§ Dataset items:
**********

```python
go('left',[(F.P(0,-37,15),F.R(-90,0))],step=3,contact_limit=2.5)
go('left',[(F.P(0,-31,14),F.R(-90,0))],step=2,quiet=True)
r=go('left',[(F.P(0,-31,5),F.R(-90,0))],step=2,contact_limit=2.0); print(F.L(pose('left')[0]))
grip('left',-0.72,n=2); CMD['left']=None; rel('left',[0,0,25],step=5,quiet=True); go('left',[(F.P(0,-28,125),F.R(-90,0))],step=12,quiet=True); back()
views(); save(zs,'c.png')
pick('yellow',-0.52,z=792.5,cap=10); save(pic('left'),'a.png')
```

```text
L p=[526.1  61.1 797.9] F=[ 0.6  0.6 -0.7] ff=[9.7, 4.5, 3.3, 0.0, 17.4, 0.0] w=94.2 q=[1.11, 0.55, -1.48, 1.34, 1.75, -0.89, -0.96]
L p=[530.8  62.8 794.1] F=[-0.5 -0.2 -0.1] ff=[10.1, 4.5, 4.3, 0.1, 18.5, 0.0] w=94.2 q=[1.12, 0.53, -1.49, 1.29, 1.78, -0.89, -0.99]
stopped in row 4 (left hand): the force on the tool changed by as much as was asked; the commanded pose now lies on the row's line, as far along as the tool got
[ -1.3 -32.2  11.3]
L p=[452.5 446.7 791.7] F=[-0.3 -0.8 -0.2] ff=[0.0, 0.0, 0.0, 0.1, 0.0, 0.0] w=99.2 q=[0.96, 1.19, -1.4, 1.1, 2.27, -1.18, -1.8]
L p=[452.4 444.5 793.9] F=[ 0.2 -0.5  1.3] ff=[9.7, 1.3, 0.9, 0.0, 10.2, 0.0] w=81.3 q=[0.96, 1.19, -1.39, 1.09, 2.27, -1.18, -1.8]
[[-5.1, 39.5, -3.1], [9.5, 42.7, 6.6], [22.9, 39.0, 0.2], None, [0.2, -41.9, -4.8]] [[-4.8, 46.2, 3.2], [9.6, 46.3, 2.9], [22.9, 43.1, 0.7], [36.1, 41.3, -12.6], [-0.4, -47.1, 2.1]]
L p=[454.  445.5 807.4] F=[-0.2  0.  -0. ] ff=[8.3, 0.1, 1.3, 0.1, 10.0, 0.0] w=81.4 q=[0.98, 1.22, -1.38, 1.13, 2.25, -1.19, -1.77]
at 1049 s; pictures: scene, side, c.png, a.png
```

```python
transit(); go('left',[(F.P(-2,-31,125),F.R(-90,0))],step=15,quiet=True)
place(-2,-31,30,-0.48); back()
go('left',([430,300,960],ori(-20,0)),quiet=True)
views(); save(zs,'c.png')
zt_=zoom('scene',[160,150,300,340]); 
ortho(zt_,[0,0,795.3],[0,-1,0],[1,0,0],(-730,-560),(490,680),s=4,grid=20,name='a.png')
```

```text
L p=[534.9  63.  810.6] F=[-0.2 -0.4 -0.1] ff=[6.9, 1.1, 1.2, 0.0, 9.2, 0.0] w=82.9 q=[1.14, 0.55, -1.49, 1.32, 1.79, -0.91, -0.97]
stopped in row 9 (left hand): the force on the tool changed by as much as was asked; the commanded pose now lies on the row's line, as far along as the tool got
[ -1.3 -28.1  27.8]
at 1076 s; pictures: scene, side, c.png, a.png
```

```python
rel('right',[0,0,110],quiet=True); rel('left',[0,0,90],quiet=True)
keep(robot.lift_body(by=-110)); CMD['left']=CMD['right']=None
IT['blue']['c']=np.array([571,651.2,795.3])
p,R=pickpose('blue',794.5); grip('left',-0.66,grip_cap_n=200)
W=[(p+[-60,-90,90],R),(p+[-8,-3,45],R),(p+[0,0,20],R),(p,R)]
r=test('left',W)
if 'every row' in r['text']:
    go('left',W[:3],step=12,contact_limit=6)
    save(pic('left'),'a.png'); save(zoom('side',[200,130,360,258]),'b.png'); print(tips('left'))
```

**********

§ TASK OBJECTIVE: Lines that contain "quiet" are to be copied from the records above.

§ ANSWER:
go('left',[(F.P(0,-31,14),F.R(-90,0))],step=2,quiet=True)
grip('left',-0.72,n=2); CMD['left']=None; rel('left',[0,0,25],step=5,quiet=True); go('left',[(F.P(0,-28,125),F.R(-90,0))],step=12,quiet=True); back()
transit(); go('left',[(F.P(-2,-31,125),F.R(-90,0))],step=15,quiet=True)
go('left',([430,300,960],ori(-20,0)),quiet=True)
rel('right',[0,0,110],quiet=True); rel('left',[0,0,90],quiet=True)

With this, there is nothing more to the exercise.